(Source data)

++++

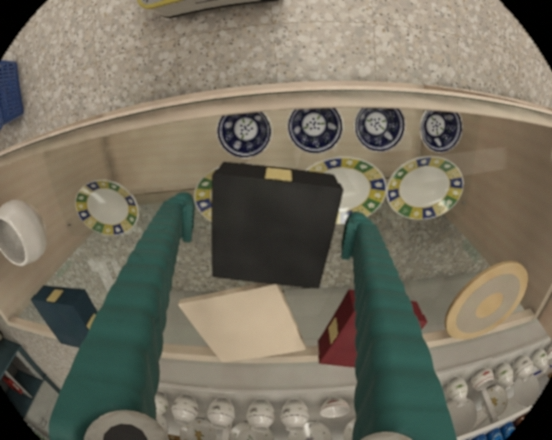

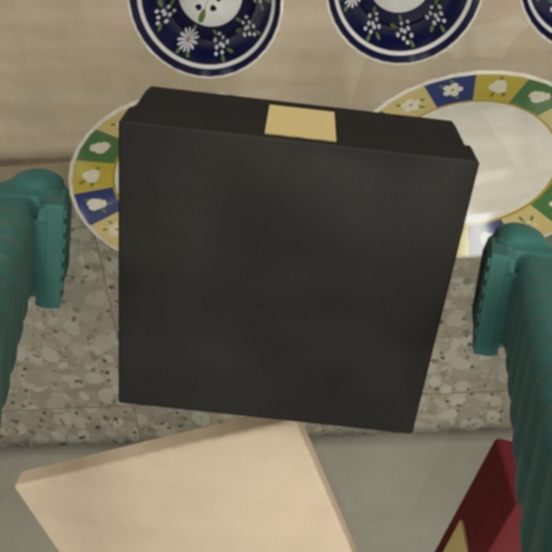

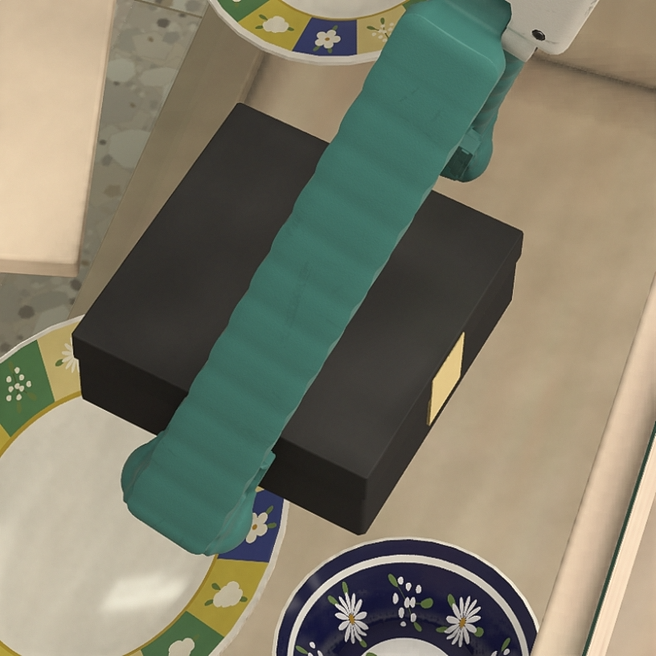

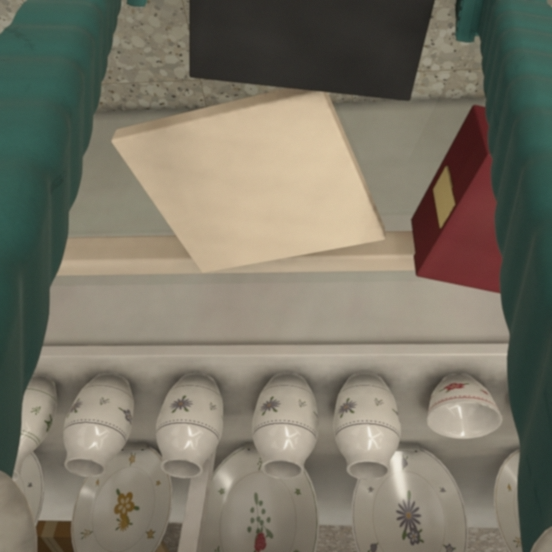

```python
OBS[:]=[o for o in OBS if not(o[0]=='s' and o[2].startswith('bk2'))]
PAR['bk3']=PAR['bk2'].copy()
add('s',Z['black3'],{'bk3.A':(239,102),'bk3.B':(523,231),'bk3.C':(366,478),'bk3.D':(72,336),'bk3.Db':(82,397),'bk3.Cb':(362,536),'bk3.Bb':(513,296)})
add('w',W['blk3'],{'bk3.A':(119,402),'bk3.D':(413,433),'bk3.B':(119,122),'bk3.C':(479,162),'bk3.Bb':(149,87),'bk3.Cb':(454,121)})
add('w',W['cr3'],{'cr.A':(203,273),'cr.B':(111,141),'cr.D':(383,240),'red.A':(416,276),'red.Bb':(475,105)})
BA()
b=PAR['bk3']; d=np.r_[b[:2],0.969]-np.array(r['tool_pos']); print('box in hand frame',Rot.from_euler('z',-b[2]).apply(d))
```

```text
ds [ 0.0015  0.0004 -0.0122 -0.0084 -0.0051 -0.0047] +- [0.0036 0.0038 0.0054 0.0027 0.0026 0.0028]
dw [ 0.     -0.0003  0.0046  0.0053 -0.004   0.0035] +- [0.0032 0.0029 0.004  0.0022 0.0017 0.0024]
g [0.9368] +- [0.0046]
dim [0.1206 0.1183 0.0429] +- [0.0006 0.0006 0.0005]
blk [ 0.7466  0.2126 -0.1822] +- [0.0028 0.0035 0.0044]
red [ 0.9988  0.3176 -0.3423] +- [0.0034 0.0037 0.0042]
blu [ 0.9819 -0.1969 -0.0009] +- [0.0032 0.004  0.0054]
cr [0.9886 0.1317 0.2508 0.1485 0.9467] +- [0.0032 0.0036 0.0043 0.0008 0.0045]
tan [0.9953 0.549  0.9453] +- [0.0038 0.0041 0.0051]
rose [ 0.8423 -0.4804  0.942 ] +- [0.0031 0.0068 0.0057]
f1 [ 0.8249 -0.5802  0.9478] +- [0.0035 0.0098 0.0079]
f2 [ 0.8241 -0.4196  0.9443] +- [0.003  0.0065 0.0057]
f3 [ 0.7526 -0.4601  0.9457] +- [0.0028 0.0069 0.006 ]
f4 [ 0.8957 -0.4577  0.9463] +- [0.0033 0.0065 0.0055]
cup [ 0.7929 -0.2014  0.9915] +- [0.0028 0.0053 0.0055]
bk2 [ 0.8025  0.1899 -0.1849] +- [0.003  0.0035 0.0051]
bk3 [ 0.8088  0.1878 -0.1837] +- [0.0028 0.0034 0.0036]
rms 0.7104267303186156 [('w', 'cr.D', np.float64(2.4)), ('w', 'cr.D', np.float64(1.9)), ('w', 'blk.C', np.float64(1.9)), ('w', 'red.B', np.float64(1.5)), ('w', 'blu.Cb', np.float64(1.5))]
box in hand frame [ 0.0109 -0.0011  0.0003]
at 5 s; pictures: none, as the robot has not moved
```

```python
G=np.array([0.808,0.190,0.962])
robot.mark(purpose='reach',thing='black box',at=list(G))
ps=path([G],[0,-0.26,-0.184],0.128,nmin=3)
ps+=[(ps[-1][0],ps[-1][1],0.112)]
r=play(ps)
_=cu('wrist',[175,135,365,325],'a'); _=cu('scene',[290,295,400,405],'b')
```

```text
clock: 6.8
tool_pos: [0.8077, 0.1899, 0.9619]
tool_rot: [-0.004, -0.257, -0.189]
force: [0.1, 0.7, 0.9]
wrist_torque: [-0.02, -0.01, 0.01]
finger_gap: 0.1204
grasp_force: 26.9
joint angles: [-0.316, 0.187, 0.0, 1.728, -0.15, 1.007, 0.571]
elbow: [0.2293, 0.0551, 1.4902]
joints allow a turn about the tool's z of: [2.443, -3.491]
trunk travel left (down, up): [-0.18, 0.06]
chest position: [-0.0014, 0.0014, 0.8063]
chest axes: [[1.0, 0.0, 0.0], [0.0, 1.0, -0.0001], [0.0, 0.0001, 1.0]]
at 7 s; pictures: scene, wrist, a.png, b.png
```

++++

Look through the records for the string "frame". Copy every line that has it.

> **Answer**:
b=PAR['bk3']; d=np.r_[b[:2],0.969]-np.array(r['tool_pos']); print('box in hand frame',Rot.from_euler('z',-b[2]).apply(d))
box in hand frame [ 0.0109 -0.0011  0.0003]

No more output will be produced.